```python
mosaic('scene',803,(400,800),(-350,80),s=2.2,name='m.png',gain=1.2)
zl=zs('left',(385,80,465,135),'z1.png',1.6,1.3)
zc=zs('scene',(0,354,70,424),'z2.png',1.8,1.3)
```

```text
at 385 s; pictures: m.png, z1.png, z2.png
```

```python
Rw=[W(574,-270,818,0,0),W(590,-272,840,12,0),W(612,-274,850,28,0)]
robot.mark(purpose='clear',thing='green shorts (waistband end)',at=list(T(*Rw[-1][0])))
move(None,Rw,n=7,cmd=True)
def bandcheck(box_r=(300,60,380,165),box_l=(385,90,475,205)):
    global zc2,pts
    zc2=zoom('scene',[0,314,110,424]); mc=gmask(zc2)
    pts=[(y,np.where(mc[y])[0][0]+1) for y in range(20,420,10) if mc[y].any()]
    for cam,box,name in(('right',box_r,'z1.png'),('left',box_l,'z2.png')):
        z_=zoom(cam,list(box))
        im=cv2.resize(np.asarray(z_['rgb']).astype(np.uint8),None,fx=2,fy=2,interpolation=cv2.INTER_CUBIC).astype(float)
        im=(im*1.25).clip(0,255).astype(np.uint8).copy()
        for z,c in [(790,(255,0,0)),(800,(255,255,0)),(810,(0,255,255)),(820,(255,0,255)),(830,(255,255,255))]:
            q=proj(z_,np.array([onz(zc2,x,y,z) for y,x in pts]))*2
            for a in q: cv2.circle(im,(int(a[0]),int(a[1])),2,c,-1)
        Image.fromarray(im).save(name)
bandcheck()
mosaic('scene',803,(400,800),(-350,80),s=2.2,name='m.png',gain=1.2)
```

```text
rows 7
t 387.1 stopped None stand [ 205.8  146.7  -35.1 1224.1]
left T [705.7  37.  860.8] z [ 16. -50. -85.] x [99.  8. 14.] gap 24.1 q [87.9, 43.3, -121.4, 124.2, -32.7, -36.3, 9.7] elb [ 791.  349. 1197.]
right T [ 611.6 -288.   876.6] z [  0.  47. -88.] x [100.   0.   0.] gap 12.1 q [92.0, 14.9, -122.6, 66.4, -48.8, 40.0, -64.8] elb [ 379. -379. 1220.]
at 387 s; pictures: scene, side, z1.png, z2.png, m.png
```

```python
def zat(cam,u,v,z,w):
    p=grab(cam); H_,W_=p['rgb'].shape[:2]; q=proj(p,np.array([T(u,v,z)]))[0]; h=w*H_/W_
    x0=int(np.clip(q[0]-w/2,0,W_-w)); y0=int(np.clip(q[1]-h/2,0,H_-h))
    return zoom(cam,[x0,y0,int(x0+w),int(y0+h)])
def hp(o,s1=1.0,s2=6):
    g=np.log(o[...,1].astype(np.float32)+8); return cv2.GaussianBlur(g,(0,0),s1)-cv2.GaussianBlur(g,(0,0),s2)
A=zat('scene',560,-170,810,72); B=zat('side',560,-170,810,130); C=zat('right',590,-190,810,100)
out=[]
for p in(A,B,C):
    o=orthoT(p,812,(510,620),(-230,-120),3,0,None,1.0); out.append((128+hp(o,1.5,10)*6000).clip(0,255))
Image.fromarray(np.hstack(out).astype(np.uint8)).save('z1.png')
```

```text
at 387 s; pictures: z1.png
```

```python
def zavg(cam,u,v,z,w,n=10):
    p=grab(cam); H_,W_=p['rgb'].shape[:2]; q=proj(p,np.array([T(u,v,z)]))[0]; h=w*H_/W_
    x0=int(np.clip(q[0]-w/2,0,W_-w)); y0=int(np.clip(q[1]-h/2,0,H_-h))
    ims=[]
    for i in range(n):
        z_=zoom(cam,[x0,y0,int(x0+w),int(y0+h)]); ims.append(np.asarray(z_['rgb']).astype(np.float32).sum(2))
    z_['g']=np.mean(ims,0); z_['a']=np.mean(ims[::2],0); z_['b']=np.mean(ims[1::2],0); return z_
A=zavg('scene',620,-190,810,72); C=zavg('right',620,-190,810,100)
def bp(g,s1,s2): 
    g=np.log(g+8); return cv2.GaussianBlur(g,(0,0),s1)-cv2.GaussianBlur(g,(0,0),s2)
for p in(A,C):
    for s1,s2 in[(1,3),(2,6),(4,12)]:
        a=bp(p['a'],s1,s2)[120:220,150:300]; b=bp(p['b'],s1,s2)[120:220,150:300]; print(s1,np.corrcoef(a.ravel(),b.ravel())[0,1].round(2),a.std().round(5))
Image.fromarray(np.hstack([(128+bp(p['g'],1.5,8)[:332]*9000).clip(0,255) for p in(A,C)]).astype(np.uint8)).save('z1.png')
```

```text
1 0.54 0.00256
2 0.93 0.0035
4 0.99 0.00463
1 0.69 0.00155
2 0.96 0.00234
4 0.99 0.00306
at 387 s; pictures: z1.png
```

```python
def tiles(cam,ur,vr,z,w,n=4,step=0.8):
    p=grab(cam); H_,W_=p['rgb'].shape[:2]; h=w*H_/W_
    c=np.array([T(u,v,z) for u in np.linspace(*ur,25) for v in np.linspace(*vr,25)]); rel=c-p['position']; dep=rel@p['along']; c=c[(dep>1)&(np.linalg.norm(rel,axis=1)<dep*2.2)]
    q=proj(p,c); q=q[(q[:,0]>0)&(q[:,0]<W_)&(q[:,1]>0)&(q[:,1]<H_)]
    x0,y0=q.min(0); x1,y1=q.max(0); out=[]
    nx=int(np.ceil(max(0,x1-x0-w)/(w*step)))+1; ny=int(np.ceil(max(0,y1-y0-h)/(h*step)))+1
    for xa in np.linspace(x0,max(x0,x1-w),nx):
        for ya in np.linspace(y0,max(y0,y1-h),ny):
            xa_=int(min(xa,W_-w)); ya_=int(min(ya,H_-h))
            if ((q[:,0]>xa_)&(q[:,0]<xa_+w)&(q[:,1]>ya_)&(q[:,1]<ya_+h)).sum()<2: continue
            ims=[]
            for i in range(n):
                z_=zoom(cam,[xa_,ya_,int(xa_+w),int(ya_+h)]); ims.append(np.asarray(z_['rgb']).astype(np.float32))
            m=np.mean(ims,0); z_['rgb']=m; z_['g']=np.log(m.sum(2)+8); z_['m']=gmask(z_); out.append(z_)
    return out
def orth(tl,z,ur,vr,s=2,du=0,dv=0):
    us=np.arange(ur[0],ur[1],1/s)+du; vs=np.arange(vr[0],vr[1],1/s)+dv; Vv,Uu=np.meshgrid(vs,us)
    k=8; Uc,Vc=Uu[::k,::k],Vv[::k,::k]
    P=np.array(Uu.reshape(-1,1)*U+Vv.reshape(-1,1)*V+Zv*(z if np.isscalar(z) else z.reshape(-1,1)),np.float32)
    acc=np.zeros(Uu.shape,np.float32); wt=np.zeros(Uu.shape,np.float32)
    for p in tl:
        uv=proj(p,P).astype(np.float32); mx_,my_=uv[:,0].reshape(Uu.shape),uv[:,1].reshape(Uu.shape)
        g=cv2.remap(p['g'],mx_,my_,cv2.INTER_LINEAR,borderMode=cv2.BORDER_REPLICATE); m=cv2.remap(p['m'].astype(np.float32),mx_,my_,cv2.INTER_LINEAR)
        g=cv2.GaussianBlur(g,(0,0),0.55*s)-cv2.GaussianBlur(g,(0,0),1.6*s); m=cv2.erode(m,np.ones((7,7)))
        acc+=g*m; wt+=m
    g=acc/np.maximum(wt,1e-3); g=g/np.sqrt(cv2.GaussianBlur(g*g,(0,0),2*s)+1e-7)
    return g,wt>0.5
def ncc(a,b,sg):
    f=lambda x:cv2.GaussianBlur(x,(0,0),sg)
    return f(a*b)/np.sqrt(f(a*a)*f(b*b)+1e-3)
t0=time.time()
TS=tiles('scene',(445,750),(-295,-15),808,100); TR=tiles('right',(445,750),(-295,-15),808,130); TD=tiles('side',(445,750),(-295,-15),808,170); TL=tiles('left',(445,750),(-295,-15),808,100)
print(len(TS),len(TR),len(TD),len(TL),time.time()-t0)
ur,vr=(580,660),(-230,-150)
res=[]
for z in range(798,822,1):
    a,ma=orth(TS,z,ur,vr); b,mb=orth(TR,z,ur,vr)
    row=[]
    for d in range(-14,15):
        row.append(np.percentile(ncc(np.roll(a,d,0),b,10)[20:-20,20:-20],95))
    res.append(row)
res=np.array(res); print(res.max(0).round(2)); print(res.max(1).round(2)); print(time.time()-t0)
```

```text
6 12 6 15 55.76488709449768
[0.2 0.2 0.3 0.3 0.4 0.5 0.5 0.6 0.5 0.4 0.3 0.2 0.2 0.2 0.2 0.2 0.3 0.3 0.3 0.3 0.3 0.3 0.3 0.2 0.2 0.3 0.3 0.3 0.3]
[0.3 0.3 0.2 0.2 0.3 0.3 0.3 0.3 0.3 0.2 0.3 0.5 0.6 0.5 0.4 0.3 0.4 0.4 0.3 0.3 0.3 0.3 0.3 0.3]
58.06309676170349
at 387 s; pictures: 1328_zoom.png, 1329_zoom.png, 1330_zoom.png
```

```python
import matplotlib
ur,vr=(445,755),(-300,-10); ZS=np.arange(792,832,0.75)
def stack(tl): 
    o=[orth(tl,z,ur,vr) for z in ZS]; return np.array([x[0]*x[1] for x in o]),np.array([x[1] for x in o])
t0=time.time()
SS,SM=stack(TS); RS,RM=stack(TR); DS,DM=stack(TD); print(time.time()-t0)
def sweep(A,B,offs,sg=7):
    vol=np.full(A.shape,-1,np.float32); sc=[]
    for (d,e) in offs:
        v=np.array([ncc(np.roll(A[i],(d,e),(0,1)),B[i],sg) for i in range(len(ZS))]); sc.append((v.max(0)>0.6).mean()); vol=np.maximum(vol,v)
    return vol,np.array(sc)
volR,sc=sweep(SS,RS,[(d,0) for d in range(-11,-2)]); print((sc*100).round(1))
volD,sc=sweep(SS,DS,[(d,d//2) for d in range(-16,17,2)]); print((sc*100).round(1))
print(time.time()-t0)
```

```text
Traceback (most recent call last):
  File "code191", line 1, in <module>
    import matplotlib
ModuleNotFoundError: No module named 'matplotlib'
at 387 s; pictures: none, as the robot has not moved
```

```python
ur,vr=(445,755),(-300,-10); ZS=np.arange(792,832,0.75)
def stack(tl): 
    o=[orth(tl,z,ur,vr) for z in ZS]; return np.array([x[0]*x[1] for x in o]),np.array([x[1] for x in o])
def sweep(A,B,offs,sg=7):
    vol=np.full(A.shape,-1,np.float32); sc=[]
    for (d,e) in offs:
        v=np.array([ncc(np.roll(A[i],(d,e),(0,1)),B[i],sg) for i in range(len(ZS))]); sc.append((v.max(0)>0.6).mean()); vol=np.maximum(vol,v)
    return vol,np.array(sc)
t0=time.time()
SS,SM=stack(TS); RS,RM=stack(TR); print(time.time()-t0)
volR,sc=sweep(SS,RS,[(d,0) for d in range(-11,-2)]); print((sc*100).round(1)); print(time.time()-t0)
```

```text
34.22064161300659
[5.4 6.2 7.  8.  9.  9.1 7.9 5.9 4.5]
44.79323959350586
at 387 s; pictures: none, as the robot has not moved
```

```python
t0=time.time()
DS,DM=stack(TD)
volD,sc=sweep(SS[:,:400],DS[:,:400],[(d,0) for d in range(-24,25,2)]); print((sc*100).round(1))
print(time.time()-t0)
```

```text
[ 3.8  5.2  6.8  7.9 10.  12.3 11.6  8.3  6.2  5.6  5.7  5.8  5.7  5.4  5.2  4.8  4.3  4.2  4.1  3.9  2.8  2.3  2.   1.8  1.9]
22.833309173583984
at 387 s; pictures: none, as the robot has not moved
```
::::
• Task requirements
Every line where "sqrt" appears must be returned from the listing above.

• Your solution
    g=acc/np.maximum(wt,1e-3); g=g/np.sqrt(cv2.GaussianBlur(g*g,(0,0),2*s)+1e-7)
    return f(a*b)/np.sqrt(f(a*a)*f(b*b)+1e-3)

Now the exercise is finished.